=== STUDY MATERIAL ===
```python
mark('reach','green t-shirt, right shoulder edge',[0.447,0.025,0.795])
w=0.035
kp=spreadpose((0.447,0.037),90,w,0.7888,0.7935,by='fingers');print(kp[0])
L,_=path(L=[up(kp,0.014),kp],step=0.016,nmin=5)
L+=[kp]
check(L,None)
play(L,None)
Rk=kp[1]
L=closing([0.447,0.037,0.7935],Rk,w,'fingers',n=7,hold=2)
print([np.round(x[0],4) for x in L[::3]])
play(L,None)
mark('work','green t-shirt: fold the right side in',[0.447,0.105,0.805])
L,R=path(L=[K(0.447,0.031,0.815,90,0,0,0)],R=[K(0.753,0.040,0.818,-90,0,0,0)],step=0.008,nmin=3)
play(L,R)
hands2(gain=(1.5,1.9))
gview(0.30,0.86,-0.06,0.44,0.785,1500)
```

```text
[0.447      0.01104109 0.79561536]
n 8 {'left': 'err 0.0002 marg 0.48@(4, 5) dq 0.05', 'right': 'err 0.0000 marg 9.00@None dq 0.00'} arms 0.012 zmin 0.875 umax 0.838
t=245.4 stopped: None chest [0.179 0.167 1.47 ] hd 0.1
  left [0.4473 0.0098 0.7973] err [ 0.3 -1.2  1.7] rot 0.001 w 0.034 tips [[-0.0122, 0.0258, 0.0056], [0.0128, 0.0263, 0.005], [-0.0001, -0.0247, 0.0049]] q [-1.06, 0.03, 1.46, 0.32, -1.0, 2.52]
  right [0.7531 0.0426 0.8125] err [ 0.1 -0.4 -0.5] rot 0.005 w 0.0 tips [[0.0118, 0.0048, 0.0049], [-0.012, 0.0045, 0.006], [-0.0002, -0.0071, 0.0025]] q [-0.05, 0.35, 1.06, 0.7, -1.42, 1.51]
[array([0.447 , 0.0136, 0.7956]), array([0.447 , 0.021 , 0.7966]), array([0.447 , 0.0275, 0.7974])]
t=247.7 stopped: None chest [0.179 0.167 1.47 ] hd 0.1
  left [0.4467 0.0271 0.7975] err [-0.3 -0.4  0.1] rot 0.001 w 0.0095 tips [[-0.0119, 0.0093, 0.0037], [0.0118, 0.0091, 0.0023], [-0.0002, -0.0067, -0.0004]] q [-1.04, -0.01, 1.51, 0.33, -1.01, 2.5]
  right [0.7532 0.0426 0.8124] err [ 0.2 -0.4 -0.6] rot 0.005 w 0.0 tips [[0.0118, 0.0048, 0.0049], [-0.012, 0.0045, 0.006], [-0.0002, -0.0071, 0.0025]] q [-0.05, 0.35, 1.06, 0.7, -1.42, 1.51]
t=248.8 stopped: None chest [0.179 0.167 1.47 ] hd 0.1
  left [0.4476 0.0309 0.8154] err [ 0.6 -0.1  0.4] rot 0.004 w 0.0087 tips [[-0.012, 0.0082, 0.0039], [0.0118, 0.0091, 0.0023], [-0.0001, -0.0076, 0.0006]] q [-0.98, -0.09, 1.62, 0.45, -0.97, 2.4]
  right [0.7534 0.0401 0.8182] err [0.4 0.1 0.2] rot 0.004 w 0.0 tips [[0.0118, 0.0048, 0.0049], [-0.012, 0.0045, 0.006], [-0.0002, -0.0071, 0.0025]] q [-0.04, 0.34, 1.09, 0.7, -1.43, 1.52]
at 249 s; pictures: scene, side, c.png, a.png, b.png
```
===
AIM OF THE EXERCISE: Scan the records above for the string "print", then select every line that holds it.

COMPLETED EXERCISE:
kp=spreadpose((0.447,0.037),90,w,0.7888,0.7935,by='fingers');print(kp[0])
print([np.round(x[0],4) for x in L[::3]])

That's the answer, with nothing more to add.